Each week our team of experienced senior road testers pick out a new model from the world of innovative, premium and performance badges, and put it through its paces.
In some respects, the 790 Duke has no heritage at all. This parallel twin roadster is that rarity of a completely new motorcycle – the first of a middleweight family that will involve not just KTM but also sister brand Husqvarna. But the Duke’s name, knife-sharp lines and orange paintwork confirm its Austrian origins, as do elements of its DOHC engine and steel trellis frame, and its unapologetically belligerent attitude.
KTM’s rise to become Europe’s biggest motorcycle manufacturer has been dramatic. The original, single-cylinder 620 Duke roadster was launched in 1994; the 990 Super Duke that announced a more serious, V-twin powered street bike assault followed as recently as 2005. Those models’ current successors, the 690 Duke and 1290 Super Duke R, leave a mid-sized gap in the range that the 790 Duke has been created to fill.
KTM considered developing a middleweight V-twin before opting for a more compact parallel twin, with an irregular firing order designed to mimic a V-twin. The 799cc, eight-valve unit produces 105bhp at 9000rpm and gives a choice of four riding modes via a button on the left bar. Twin balancer shafts prevent the vibration that plagued British parallel twins in the Fifties and Sixties.

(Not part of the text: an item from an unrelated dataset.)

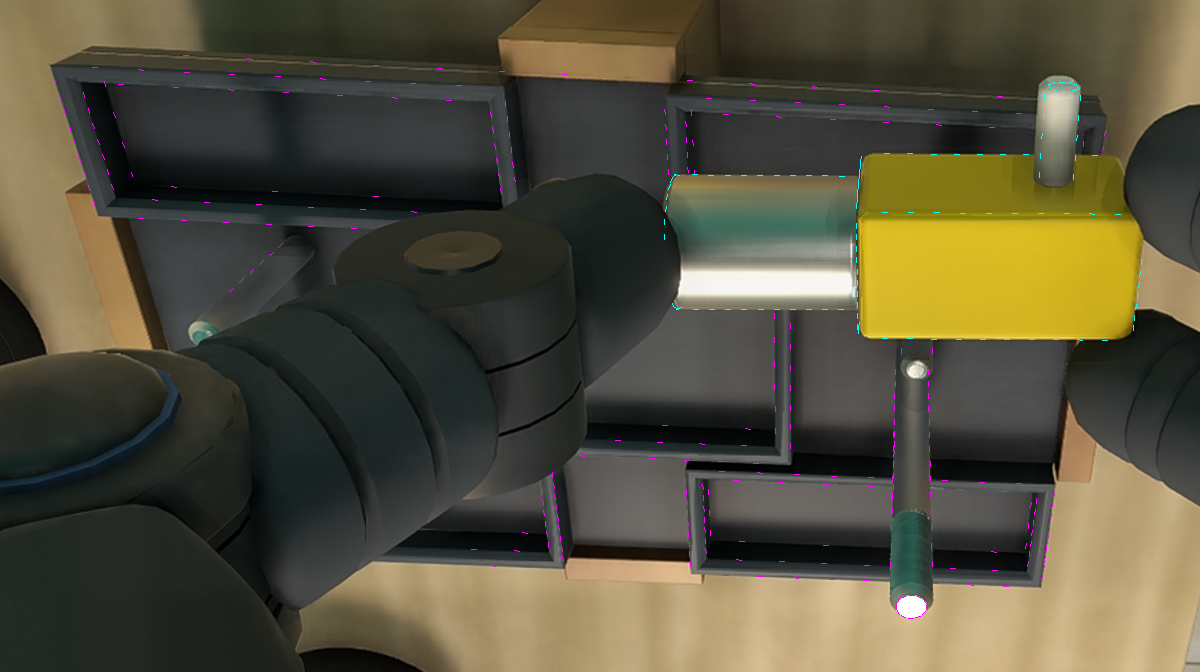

This allows the engine to be a stressed member of the tubular steel frame, which incorporates an aluminium rear subframe that surrounds the under-seat airbox. KTM kept costs down with relatively simple suspension from in-house specialist WP. Another long-time partner, design house Kiska, contributed the typically aggressive design that incorporates a trademark LED headlight, wide one-piece handlebar and colourful TFT instrument panel.

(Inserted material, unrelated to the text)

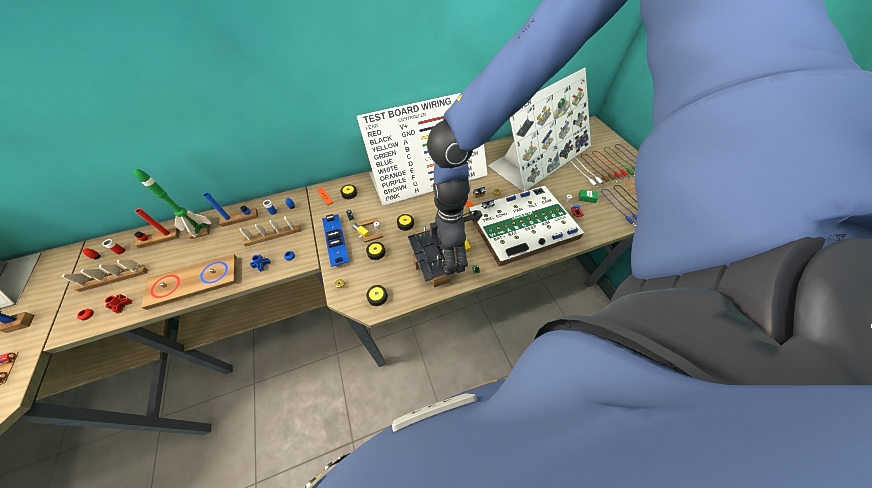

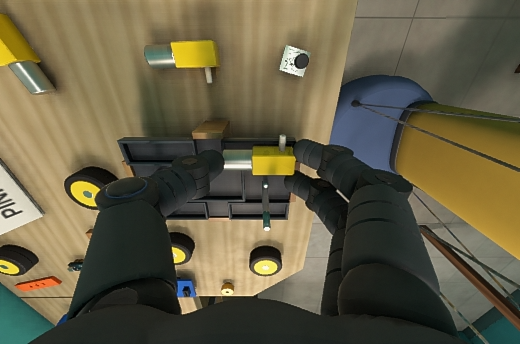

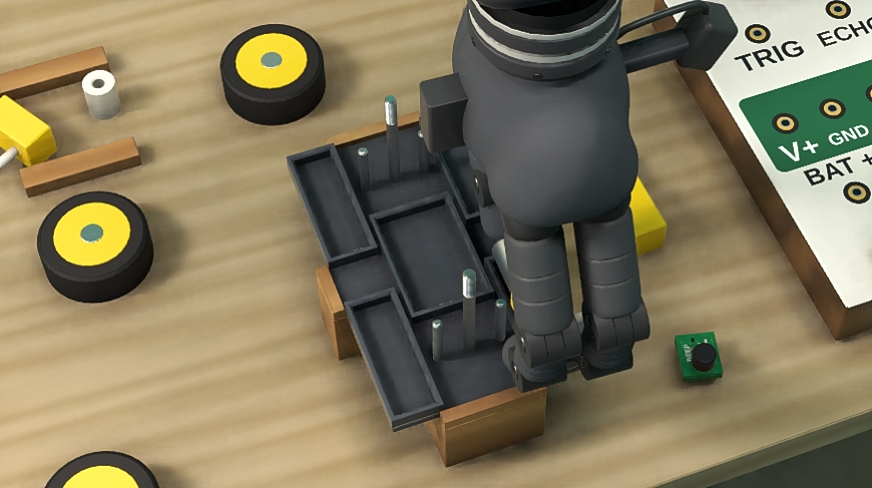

That 105bhp output feels plenty from a bike weighing just 174kg wet, especially as the Duke has a very sweet throttle response and kicks out plenty of torque through the midrange. It’s good for 130mph-plus, feels like it’s doing that speed at much less (thanks to its complete lack of wind protection), and revs smoothly through its six-speed box with the aid of a slick, two-way quick-shifter.
The chassis is excellent, too, combining light, easy steering with confidence-inspiring stability, despite the suspension’s generous travel and minimal adjustability. The J.Juan brakes and Maxxis tyres lack the glamour of brands such as Brembo and Pirelli, but also work well. And with superbike-level traction control plus cornering ABS, the 790 brings a new level of sophistication to the middleweight division.
The Duke’s lively performance was to be expected; less so the parallel twin’s involving character. The rev-happy engine generates an off-beat, almost V-twin-like exhaust bark that adds to the entertainment. The KTM’s versatility is also easy to admire. It’s respectably roomy and comfortable (despite a fairly thin seat), and averages over 50mpg even with hard use to give a range of 150 miles or more.
Better still, at £8499 the 790 Duke is very keenly priced for such a sophisticated and capable all-rounder. Like Triumph’s original Street Triple, a decade or so ago, it hits the sweet spot between performance, practicality and value to create a roadster with universal appeal. That hole in KTM’s range is comprehensively filled; the 790 dynasty is just beginning.